暗中模索

 時間とは恐ろしいものだ。気が付いた時にはもう既に失われている。一旦失ったらもう取り返すことは出来ない。当たり前のことなのに、そんな現実が重くのしかかってくる。

 

 僕は新入社員研修中に「何故この会社を選んだのか」、「これが本当に自分のやりたい仕事なのか」、という初歩的な疑念を何回も抱いていた。自分の選択が正しかったのか、間違っていたのか。こんな悩みを抱いてしまうということは、僕の選択は間違っていたのかもしれない。疑念は次第に後悔に変わり、さらに怒りへと変わってくる。過去の自分への怒りだ。去年の僕は慎重さ、真剣さが欠けていたのだろうし、自分の選択の重要性も理解出来ず、その選択の結果として自分がどうなっていくのかを想像する力も著しく欠如していた。

 

 去年、就職活動時期。僕の周りでは、内定が決まると残りのモラトリアム期間を少しでも長く謳歌するためにさっさと就活を終える人間がそれなりの数いた。
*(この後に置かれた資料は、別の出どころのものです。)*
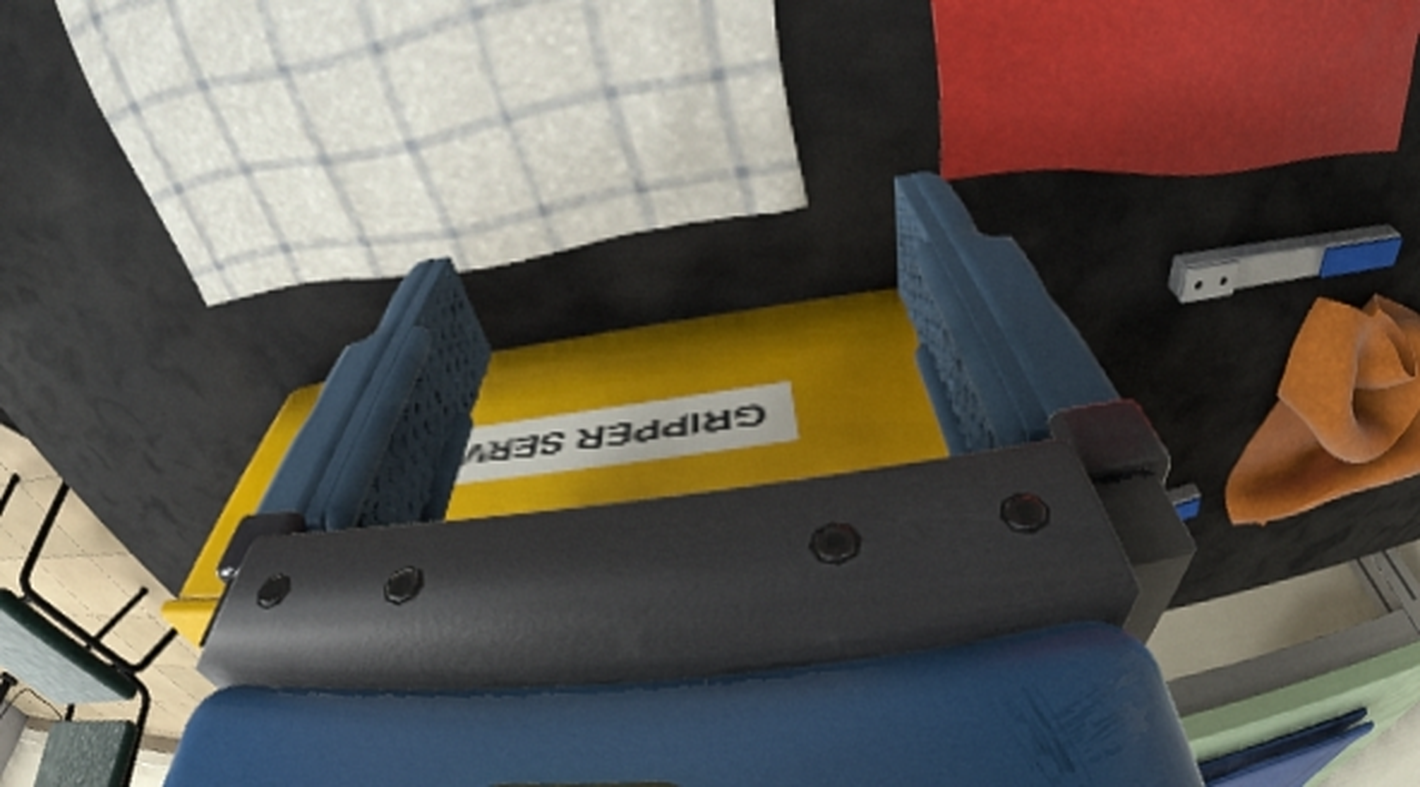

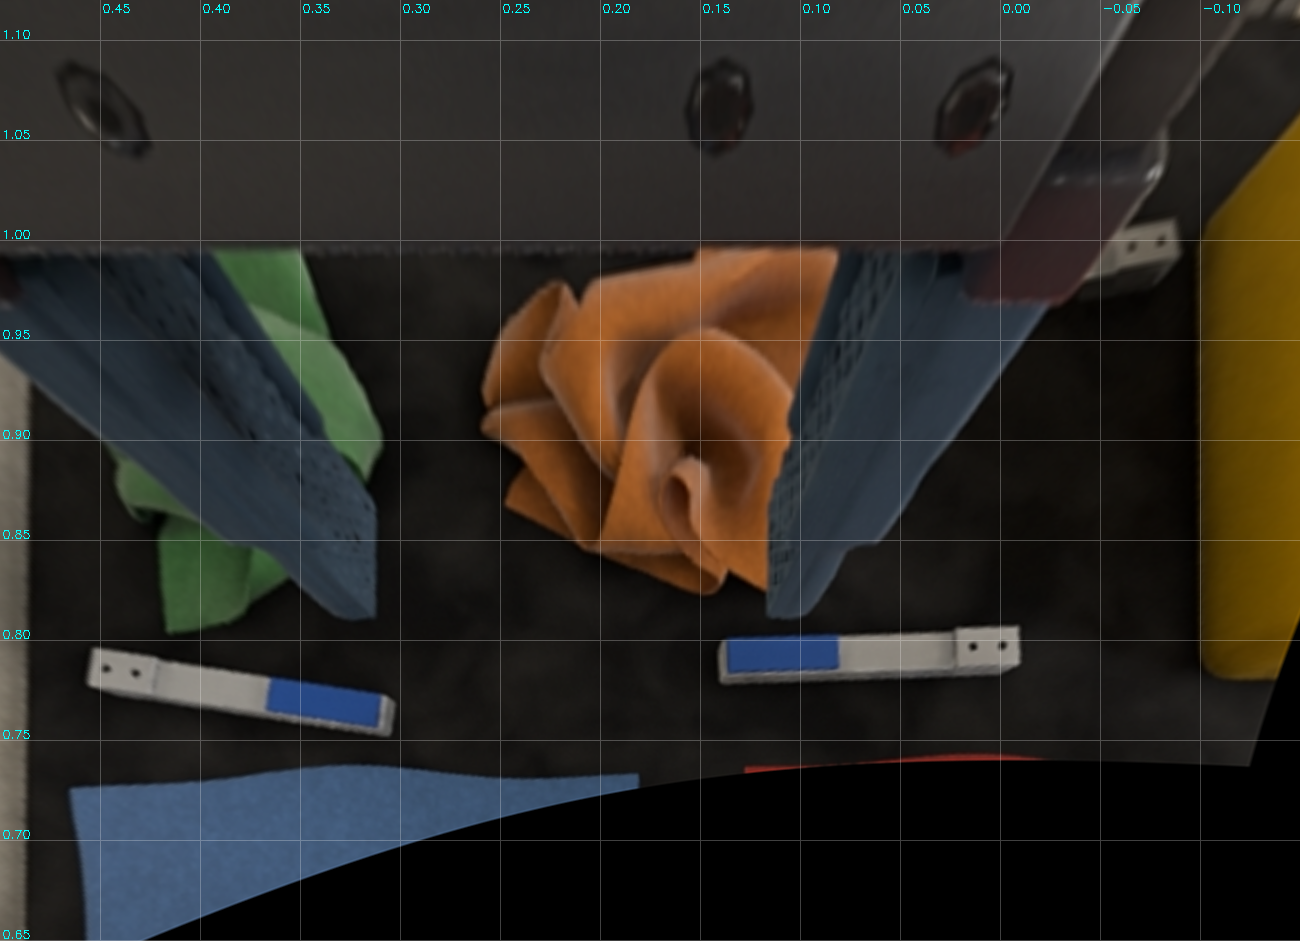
彼らの姿を見ると、自分はしっかり真剣に企業を選ぼう、という気が湧いてきた。人生の大半の時間をその企業で過ごす可能性があるのだから、じっくり時間をかけて就職する会社を決めなくては駄目だ。そんな思いを胸に就職活動を行っていた僕だが、活動を進めるにつれて、目先に暗雲が立ち込めてきた。内々定がいつまで経っても貰えないという状況に陥ってしまったのだ。会社を選択する以前に、まず選択肢が用意されていない。これでは真剣に企業を選ぶにも選びようがない。僕はその時名だたる大手企業ばかりにエントリーしていたので、少し理想が高すぎたかと思い改め、自分の理想とは少しかけ離れているような企業にもエントリーし始めた。行きたい企業に100%行ける訳ではないという当たり前の現実を受け止めるには、多少の妥協も必要だった。そうして就職活動を続け、6月下旬頃にはなんとか2社の内々定を獲得した。しかし、僕は心からその2社の会社で働きたかったかというと、決してそんなことはなく、当初志望していた業界とはほぼ無縁の業界の企業ということもあり、素直に内々定が取れたことを喜べなかった。就職活動を続けるべきか。止めるべきか。はたまた就職浪人するか、という岐路に立たされ、僕はかなり悩んだ。もともと優柔不断な性格な僕は、その決断をなかなか下すことが出来なかった。浪人して公務員試験を受けようかということも考えたし、そのまま就職して転職すればいい、という考え方もあった。結局僕は悩みぬいた末、4月から就職をすることにした。もし内々定を放棄して来年就職活動をした場合に、また内々定が貰えるとは限らない。新卒の状態、しかも売り手市場と言われていた状況で内々定を獲得するのに苦労した人間が、来年内々定を貰える確率はかなり低い気がしたのだ。一旦就職して、その後公務員試験を受けるなり、転職をするなりすればいい。今思い返せば、このあたりから自分の将来を思案することについての真剣さが薄れかけていたのかもしれない。そうして僕は内々定の出た2社のうち比較的良さげな1社の内定式に出席し、残りの大学生活をふわふわした感覚で過ごした。

 

 あの時、もっとよく考えておけば。そう思うのは自分の選択の結果を目の当たりにした時だけだ。いつだって、気付いた時には遅いのだ。大学生の頃、腐るほど耳に入る「今のうちに遊んでおけ」だの「時間があるのは学生の時だけだぞ」という言葉は、社会人としての未来を経験していない本人にとっては耳の奥底まで響かない。そんなの沢山の大人が言うことだから「はいはいわかってますよ」と聞き流してしまう。実際に将来自分が社会人として働き、時間のない日々の中で仕事に追われる日常を想像し、今のうちに時間を有効活用しようと本気で奮起出来る人間はどれくらいいるのだろうか。僕は将来を鮮明に、詳細に想像することが出来なかった。とりあえず就職し、空いた時間で改めて人生設計を練り直そうなどという楽観的な気持ちで時間を無為にしてしまった。実際に就職し、会社に入って、自分の精神面がどうなって、周囲の人間関係がどうなって、スケジュールが具体的にどうなって、会社にどれぐらいの時間を取られるのか等ということを想像することが出来なかったのだ。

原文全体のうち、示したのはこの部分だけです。